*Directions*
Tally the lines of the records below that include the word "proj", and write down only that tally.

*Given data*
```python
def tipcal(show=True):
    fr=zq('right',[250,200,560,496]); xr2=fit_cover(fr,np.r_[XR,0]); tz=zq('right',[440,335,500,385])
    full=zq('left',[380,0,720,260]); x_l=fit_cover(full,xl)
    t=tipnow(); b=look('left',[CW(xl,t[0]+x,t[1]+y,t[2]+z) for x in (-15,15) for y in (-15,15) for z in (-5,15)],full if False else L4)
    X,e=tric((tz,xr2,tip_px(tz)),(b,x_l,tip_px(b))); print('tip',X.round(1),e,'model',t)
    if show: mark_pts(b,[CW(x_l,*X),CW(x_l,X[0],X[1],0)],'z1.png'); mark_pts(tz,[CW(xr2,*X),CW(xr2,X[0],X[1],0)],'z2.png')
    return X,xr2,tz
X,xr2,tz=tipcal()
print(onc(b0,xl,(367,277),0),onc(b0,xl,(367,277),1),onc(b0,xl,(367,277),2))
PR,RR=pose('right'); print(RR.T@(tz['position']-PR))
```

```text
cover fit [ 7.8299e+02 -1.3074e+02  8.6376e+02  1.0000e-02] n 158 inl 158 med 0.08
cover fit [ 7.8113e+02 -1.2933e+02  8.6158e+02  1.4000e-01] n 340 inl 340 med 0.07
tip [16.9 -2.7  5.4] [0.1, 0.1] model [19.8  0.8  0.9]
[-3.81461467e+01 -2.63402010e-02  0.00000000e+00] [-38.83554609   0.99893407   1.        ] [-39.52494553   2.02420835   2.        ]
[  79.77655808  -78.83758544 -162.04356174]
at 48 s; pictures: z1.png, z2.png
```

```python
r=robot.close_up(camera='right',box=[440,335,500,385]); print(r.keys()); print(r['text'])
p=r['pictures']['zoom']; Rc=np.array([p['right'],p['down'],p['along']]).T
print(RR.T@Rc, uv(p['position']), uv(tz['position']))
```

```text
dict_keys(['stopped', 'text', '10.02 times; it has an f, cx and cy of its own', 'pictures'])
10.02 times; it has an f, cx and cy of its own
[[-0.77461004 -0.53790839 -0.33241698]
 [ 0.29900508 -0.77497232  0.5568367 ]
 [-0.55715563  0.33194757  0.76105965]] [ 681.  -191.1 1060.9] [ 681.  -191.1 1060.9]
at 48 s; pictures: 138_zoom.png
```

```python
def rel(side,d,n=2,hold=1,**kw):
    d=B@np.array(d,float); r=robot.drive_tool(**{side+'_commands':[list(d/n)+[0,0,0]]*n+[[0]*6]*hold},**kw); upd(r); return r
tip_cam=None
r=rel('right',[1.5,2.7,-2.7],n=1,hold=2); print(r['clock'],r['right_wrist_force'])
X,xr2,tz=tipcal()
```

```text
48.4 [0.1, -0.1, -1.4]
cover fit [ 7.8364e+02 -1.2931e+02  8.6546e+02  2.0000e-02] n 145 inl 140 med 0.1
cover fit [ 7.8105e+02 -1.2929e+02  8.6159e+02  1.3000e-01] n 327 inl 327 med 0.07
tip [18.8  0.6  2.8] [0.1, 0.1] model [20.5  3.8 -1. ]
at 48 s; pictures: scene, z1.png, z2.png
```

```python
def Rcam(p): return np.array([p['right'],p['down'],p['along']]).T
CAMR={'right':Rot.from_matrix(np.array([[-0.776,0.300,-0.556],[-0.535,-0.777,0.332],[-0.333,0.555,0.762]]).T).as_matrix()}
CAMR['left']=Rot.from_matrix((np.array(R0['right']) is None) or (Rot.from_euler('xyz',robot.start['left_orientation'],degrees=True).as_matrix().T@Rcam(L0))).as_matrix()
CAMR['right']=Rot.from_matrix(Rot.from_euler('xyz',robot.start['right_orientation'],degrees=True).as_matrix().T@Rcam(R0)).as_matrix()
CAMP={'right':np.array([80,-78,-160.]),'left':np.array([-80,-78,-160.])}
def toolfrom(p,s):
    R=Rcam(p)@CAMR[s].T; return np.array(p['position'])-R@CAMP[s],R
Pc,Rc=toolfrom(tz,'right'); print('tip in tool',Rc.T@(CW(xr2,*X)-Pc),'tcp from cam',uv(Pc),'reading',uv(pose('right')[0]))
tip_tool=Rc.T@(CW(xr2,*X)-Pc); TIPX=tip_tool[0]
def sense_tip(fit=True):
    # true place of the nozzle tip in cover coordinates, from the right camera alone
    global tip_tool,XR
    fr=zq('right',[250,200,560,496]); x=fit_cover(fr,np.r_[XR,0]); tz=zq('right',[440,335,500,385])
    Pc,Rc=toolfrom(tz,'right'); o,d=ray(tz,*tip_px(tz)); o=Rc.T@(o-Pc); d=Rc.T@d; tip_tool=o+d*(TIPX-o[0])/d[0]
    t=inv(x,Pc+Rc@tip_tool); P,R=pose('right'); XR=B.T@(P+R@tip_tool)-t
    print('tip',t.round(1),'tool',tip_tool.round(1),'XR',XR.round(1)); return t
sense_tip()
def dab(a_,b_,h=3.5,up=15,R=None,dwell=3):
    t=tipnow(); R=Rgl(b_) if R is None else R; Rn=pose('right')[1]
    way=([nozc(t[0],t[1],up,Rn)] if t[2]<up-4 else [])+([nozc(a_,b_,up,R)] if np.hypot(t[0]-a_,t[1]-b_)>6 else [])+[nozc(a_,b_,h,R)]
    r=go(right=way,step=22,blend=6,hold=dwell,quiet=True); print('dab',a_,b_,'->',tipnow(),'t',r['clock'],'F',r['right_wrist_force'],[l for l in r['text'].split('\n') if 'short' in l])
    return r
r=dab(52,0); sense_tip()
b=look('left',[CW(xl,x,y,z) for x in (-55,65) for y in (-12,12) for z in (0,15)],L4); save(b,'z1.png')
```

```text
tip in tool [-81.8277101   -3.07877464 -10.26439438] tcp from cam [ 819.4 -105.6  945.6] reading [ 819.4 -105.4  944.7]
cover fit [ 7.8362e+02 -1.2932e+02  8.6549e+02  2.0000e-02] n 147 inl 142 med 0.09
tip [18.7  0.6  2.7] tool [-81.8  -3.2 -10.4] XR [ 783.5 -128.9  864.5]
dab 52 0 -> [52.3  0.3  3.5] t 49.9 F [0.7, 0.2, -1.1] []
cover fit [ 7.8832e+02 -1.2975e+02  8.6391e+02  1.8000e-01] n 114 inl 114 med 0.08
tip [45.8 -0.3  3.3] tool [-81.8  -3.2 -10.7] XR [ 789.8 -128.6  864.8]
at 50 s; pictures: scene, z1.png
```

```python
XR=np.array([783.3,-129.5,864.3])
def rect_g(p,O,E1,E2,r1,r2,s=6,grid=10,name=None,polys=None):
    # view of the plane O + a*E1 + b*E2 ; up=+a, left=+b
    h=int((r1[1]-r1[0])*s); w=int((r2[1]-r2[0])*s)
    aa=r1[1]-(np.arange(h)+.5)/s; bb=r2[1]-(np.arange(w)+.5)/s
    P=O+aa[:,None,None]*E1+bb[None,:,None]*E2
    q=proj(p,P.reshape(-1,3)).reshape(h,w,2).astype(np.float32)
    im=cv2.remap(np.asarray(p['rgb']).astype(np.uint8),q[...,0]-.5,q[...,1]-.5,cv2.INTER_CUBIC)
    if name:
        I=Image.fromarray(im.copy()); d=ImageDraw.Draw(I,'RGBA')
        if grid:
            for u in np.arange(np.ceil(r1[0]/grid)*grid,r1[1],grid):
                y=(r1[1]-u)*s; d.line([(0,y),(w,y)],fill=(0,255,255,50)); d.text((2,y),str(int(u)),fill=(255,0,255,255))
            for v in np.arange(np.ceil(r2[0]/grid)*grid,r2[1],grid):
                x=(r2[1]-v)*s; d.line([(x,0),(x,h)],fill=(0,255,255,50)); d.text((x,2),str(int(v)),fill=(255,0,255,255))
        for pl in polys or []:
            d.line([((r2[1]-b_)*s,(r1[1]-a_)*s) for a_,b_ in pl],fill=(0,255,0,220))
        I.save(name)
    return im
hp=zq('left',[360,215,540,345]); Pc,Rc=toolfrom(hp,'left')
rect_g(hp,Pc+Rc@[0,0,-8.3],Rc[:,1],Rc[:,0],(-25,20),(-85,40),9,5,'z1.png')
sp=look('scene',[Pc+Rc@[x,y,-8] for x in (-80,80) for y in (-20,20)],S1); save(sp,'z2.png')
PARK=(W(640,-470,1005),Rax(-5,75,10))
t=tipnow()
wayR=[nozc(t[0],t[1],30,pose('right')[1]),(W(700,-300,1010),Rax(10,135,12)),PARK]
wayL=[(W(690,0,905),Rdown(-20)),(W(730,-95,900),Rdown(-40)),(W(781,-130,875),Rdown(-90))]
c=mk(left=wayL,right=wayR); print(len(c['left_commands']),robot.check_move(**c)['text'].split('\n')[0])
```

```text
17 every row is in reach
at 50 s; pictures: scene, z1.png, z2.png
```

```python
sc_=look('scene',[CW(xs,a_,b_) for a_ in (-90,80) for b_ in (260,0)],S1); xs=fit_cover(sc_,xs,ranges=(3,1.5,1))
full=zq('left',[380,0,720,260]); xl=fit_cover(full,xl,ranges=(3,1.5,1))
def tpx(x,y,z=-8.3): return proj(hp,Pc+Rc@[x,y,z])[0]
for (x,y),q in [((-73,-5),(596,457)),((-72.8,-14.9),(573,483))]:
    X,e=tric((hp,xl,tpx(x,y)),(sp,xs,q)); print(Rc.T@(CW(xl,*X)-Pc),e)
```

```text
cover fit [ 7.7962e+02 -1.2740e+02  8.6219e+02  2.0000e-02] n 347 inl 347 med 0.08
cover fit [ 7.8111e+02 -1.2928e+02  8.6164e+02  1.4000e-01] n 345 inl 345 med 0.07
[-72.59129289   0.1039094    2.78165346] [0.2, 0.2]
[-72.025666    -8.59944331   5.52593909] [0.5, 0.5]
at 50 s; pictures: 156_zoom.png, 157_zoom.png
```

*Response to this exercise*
2